The Sausage Vendor said he bought his sausages for a buck, and sells them for $.95. When challenged as to how he would make money, he said, “No problem, I’ll make it up in volume.”

Business owners focus on Revenue when they should be focused on Profit. If they focused on Profit, they would raise their prices more often.

(This is Part One – The Mind Games of Pricing. Next week we’ll do Part Two – The Mechanics of Pricing)

The old saw is wrong – “If you worrying about sales, profits will take care of themselves”.
Neither Revenue nor Sales are a good place to focus financially – we need to focus on profit (actually cash flow, but that’s another blog.)

What barriers do you encounter in communicating your pricing to potential clients?
Competition, market conditions, aging industry, complex service, fear, not understanding how to price? Probably a little of most of the above.

When we aren’t sold on our pricing, what does that communicate to the potential client? It communicates that all of the above (competition, market, fear, etc.) are all good reasons not to buy my product or service from me. The best way to create pricing problems is to not believe in our own pricing.

A caterer friend gave his “best, lowest” price to a potential client, skimmed of any “excess” profit, and the client’s response was “Is there any way you can go lower?”. When we aren’t confident in our prices, we mentally set up shop in a place that attracts bottom-feeders like the guy above. Getting a lot of pushback on your prices? It’s possible its because your prices are too low!

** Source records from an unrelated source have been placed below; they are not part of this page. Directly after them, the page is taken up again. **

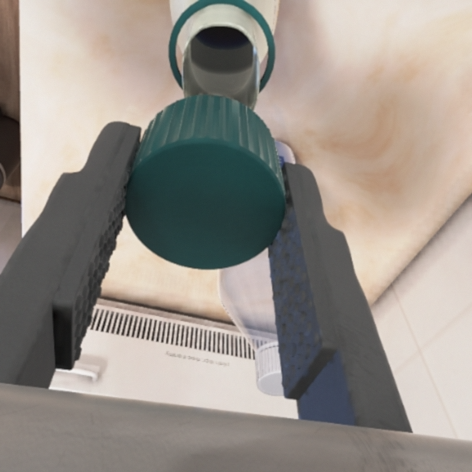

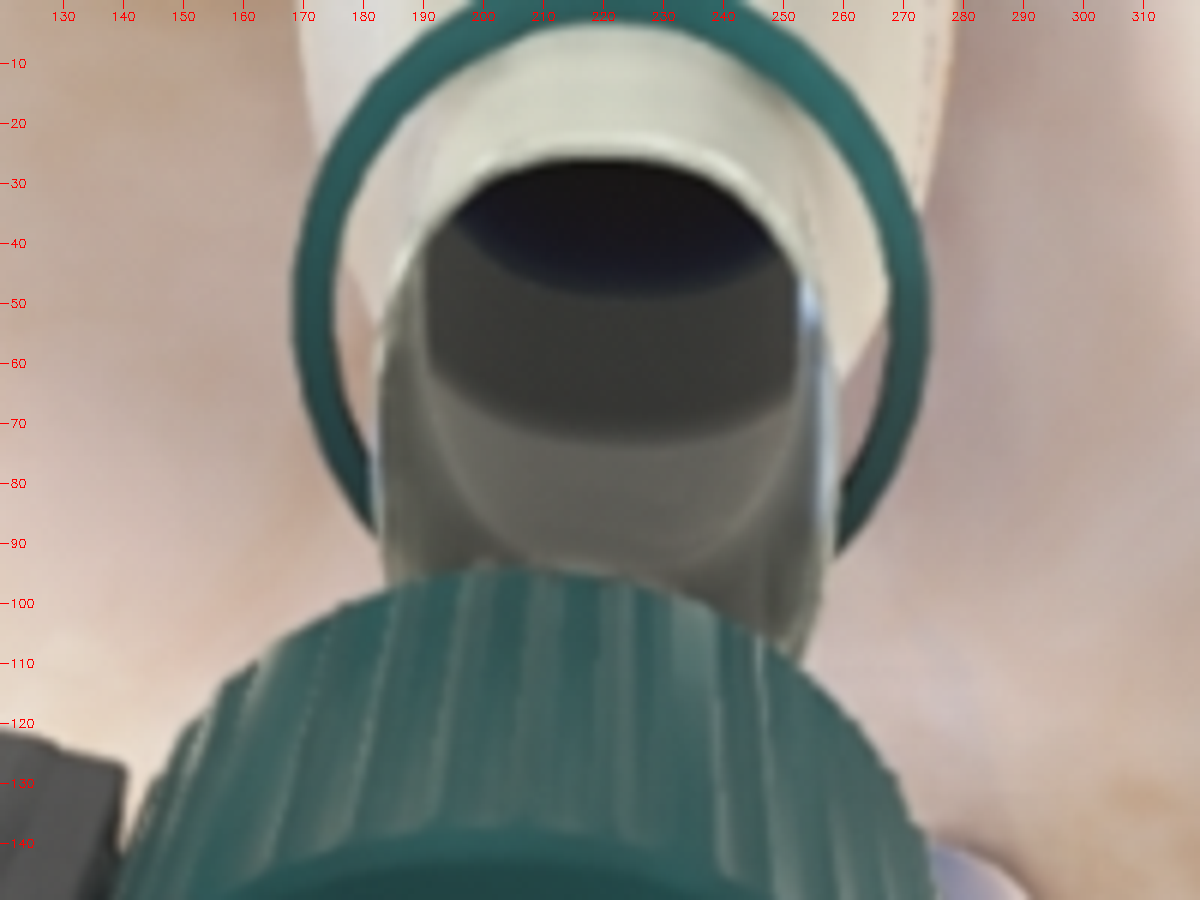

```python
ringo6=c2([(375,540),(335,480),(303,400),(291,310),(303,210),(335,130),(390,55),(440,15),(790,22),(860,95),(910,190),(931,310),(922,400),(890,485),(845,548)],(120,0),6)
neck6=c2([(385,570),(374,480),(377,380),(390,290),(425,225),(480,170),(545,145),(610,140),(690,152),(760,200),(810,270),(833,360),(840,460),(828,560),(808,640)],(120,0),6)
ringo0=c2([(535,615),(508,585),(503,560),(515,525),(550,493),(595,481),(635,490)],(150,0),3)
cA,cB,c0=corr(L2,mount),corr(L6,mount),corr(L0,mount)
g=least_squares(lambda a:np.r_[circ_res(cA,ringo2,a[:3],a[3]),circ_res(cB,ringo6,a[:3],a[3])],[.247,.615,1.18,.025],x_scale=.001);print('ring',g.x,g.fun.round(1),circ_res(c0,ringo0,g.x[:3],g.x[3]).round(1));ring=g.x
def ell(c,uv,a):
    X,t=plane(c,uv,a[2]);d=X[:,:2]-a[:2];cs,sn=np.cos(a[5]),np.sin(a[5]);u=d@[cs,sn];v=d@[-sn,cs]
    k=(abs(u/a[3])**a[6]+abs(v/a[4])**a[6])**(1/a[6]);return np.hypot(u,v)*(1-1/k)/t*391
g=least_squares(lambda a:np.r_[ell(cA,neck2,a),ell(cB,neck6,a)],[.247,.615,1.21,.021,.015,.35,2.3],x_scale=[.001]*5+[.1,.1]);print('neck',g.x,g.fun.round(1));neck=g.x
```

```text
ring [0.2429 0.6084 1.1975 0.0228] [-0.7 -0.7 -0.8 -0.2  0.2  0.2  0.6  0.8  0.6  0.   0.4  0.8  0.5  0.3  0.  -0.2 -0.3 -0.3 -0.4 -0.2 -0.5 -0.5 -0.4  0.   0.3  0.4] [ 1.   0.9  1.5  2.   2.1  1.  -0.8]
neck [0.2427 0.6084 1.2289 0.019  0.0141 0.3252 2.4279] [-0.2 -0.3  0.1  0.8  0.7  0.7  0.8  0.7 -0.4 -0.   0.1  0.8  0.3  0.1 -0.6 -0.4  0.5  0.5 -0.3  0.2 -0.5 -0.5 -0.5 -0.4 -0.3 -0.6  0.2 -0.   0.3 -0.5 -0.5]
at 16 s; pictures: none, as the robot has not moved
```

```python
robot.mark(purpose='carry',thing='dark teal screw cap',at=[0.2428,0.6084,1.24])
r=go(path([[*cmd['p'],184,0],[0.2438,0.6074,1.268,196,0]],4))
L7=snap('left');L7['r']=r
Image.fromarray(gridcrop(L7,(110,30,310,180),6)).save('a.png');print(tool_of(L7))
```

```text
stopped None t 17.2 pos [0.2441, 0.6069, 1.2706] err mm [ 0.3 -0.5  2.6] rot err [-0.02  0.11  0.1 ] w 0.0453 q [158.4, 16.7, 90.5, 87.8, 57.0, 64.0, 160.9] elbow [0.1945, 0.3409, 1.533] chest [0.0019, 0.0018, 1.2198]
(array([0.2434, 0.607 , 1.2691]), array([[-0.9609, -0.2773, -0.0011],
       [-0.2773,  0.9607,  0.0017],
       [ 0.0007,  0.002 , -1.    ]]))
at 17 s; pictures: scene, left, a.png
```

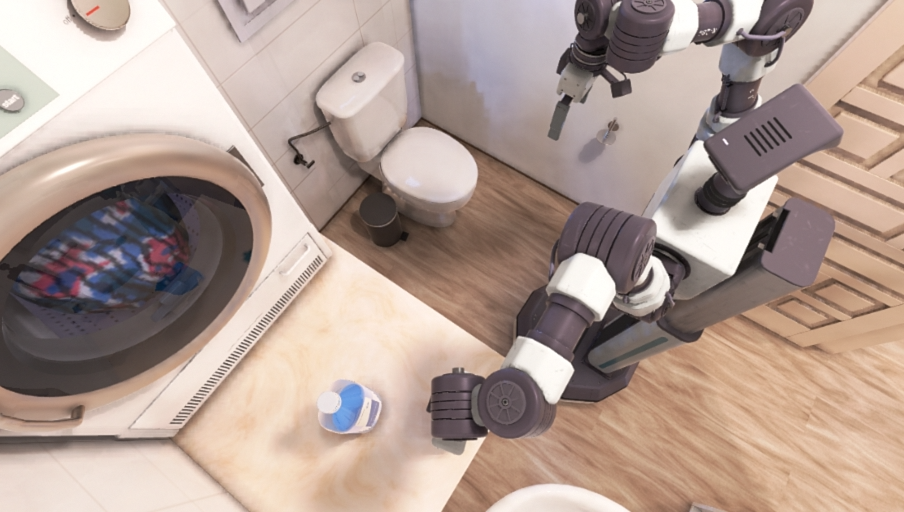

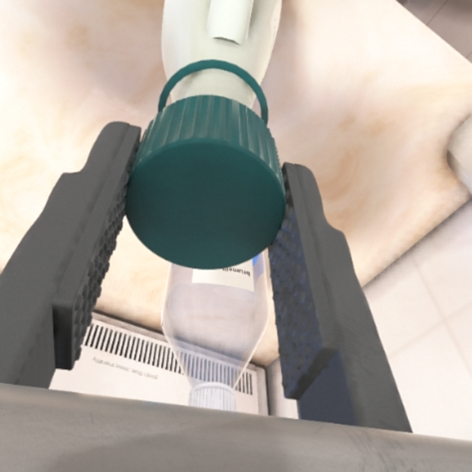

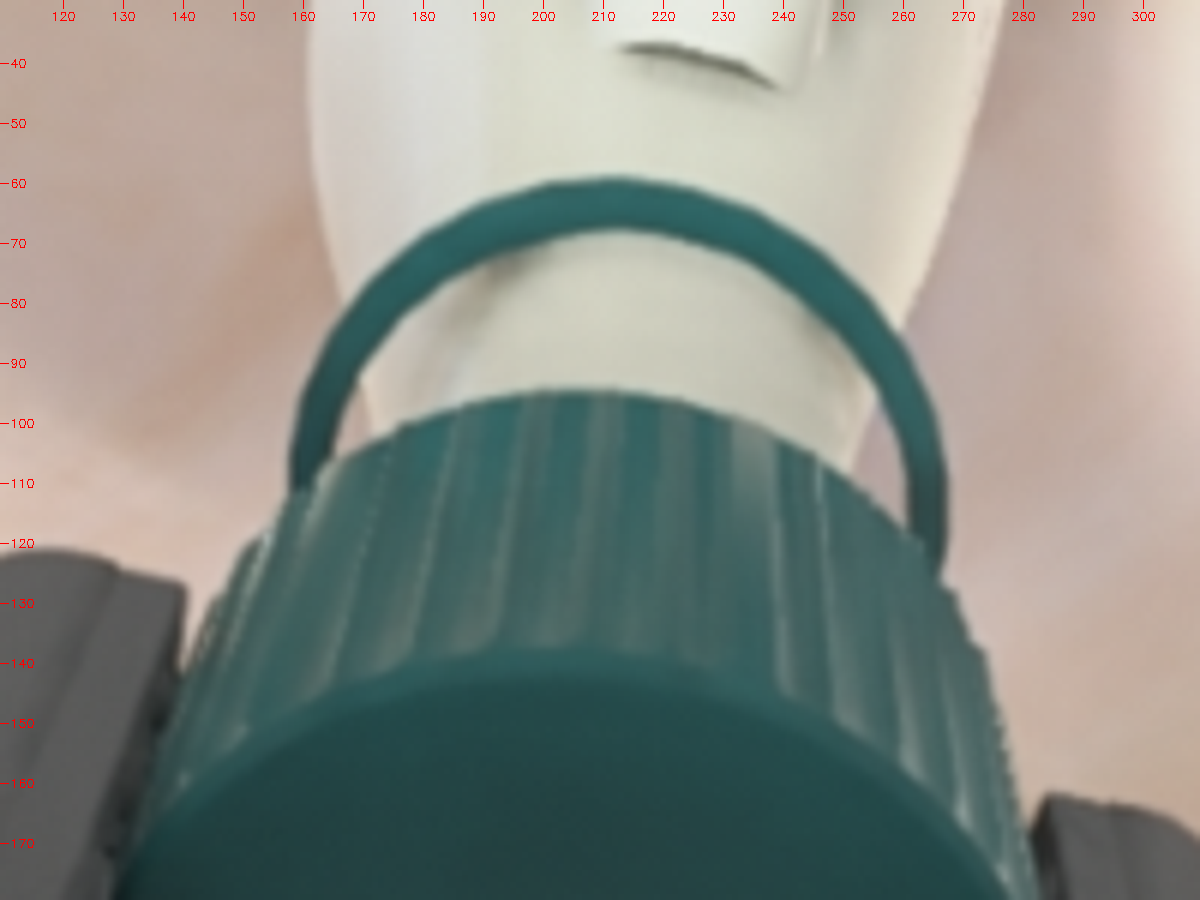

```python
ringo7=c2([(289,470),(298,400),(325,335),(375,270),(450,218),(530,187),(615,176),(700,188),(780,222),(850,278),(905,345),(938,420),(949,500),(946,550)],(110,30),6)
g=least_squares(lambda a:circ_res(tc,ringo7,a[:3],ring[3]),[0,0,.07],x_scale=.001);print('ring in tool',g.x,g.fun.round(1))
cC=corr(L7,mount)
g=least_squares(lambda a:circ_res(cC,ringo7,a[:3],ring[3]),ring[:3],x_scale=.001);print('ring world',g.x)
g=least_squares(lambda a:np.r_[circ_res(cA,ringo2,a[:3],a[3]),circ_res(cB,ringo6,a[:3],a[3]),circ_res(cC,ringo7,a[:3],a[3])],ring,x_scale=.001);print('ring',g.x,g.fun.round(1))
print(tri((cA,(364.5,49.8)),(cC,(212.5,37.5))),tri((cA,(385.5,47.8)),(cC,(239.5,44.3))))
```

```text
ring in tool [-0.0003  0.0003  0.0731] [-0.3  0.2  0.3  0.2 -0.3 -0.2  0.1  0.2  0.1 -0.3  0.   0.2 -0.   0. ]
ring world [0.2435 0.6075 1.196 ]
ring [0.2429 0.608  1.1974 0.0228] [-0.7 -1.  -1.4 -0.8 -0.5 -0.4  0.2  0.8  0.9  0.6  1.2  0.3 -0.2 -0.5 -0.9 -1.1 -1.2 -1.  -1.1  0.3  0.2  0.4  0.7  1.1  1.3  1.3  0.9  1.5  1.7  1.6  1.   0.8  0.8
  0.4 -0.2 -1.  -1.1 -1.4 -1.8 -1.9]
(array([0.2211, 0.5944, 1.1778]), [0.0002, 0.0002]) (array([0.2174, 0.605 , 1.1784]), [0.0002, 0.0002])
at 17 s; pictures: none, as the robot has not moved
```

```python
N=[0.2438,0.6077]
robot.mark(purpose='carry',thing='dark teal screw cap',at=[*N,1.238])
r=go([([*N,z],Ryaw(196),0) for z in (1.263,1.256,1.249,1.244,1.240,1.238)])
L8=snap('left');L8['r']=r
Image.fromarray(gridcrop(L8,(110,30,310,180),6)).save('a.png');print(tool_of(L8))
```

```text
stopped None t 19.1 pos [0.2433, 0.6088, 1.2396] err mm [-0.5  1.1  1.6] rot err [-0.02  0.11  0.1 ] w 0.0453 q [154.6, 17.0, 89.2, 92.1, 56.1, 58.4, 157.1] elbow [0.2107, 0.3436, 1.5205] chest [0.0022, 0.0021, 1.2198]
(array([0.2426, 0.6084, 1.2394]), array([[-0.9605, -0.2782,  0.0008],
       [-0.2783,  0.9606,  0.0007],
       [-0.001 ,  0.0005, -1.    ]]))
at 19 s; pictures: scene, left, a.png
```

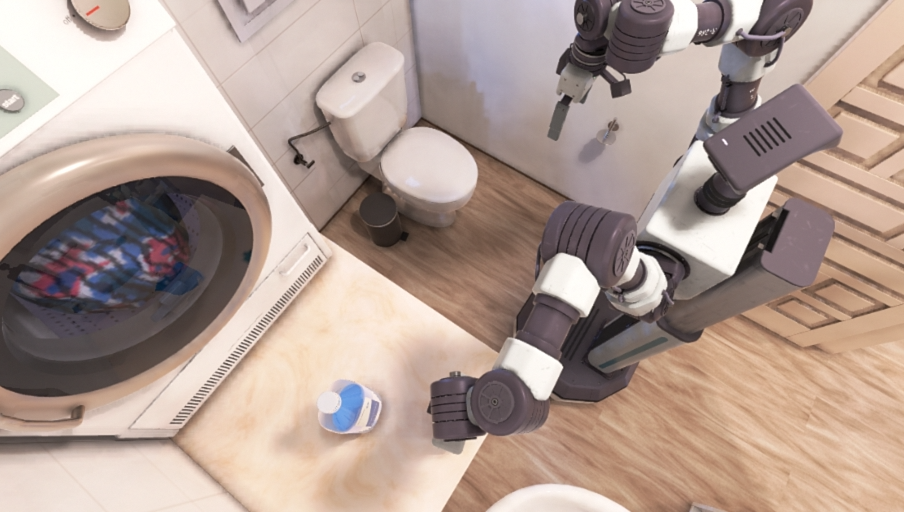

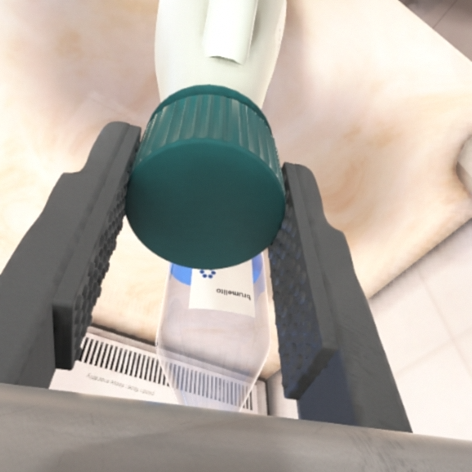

Joel Spolsky is the co-founder and CEO of Fog Creek Software, said “I often meet people at parties and conferences who are starting companies, and they will invariably ask me, “Say, Joel, do you have any advice for start-ups? Since I know next to nothing about these people or their businesses, or even their industries, I usually just say, “Yes! You should raise all your prices!”

And we both have a good laugh, bwa ha ha, then the founder ignores me. But my advice was most likely right. That’s because almost every start-up I have ever seen has set its prices too low.

Of the three business owner Profiles – Market Focused, Systems Focused, and Product Focused, the Market Focused entrepreneur is most likely to have good pricing, and the Product Focused craftsperson will have the worst. The problem – the overwhelming number of businesses are started by Product Focused craftspeople. (The Systems Focused manager loves accounting-driven pricing that ignores all market conditions; they also start the fewest businesses.)

What makes for the most profitable company? One that focuses on providing VALUE, not COST! Lower prices is not value, it is simply lower prices (and may communicate less value).

FIND VALUE OUTSIDE OF PRICE!

If relationships are equal, there are only two other buying questions – 1) How much does it cost? (price question), or 2) Can you do it? (value question). If you’re getting the “How uch does it cost?” question too often, you’re not focused on adding value or you’re not confident in the extra value you’re delivering. Either one will lose you clients much more than your pricing itself.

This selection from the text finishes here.